Que la democracia provocaría la racionalización de la política; que conduciría a elevar el debate; que civilizaría las tácticas del poder; que inauguraría tiempos de tolerancia; que rompería las dinastías que apunta desde siempre a eternizarse; que haría del pueblo el protagonista y el gestor. En fin, que sería el mejor sistema para designar a gobernantes y legisladores. Todas estas y muchas más fueron las insignias del nuevo régimen; con ellas llegó la democracia y su legitimidad en las épocas de gloria.
Estamos asistiendo, sin embargo, a la decadencia de la democracia representativa, al declive de lo que fue una ruta hacia la esperanza. Estamos asistiendo a fenómenos que han mediatizado a la República, que han hecho del debate un circo y de la propaganda el nuevo catecismo. El declive de la democracia no es asunto circunstancial ni es pasajero. Es un problema de fondo en el que hay que pensar más allá de las elecciones, porque, aquí y en todas partes, está en entredicho la representatividad de gobernantes y legisladores, la legitimidad de las mayorías, la eficacia del voto. Está en entredicho el derecho a mandar a gente en la cual crece el descrédito de todo y de todos. Está en cuestión el poder, y al estarlo, las instituciones pierden piso y comienzan a registrar fisuras que advierten la decrepitud a la que se ha conducido a la República.
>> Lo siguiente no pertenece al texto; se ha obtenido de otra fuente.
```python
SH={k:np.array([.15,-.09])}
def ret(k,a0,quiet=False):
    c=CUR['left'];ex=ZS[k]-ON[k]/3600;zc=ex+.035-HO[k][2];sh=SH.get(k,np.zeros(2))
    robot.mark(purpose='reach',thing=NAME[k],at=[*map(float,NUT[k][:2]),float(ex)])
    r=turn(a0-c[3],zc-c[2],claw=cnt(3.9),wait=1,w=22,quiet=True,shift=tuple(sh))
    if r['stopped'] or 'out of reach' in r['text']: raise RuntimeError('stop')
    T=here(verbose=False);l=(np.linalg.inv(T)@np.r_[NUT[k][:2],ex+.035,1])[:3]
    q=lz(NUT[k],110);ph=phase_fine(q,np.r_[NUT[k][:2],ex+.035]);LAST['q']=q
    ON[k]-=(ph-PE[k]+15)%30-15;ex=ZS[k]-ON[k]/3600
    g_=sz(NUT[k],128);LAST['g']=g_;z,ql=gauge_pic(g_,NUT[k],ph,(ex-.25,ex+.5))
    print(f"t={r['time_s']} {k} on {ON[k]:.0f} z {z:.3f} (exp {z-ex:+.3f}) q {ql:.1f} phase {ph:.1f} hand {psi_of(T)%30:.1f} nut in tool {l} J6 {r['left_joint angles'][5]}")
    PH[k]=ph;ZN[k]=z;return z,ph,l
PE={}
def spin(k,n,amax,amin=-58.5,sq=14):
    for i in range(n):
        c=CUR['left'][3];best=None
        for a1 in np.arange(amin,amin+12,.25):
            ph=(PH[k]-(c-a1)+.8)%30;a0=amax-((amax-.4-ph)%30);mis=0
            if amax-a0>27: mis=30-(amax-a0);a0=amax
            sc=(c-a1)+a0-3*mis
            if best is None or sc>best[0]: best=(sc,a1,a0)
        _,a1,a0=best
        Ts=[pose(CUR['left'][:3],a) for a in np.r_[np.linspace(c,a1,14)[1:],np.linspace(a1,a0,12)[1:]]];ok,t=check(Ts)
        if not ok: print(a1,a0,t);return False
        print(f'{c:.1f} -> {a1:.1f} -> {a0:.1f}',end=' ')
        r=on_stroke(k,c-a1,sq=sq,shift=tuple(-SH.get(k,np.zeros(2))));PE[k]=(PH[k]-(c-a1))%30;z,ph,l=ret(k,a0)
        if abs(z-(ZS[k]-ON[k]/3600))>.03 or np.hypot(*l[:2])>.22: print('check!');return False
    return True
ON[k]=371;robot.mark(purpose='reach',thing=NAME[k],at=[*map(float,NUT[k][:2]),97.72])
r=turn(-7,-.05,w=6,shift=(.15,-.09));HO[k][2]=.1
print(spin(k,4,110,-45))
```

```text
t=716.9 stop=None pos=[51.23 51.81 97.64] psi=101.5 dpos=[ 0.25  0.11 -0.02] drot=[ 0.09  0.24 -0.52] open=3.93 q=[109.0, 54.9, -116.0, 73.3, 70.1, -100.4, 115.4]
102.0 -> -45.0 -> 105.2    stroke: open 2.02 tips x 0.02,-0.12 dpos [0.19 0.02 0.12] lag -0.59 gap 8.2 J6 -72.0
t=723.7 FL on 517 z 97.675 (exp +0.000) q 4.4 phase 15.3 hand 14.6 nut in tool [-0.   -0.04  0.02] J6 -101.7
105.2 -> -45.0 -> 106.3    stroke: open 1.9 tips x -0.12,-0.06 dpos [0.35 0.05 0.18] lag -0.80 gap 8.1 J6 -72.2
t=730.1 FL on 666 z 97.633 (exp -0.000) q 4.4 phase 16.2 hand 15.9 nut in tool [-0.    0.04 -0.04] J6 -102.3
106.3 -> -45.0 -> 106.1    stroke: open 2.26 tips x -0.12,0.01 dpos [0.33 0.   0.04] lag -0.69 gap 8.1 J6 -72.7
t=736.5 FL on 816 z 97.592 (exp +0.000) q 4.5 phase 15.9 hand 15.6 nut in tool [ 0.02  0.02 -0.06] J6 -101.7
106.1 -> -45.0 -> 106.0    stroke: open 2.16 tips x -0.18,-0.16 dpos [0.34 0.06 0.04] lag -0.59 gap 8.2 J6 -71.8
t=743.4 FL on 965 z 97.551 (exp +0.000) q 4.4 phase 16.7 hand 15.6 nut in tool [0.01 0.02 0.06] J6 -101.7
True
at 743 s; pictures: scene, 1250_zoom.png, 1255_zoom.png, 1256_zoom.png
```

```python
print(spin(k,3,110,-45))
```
Defender al sistema haciendo la vista gorda de los dramas que le aquejan, es imperdonable irresponsabilidad. Si se cree en la democracia, hay que poner por delante sus defectos y señalar con franqueza las epidemias que sobre ella han traído la propaganda, las empresas electorales y el populismo. Hay que discutir el declive de los partidos y el crecimiento del personalismo, y por cierto, esa persistente agonía de las instituciones. Hay que discutir el hecho de que los postulados que fueron sacrosantos, hoy suenan a hueco, a mentiras convenidas, a disimulos pactados. Lo demás, los discursos, los lugares comunes y la literatura de folletín son máscaras para ocultar la devaluación de un sistema.
Entretenidos en elegir, agobiados por plebiscitos y campañas, engañados por las banderas y las ofertas, abrumados por el escándalo de cada semana, asistimos a lo que puede ser el final de la república entendidas como espacio de racionalidad política. La fatiga de los electores, la falta de ideas y el desierto de debates son síntomas de lo que afirmo. Incómodo será aceptar que tras los bombos y platillos de los que ganan, y tras el despecho de los que pierden, se oculta algo más grave: el hecho de que la civilización del espectáculo está liquidando lo que hasta hace poco fue el referente más firme de las sociedades.
Esto es como el baile que se prolonga hasta la madrugada, a sabiendas de que después vendrá la resaca, la angustia y la dura confrontación con el feo rostro de la realidad.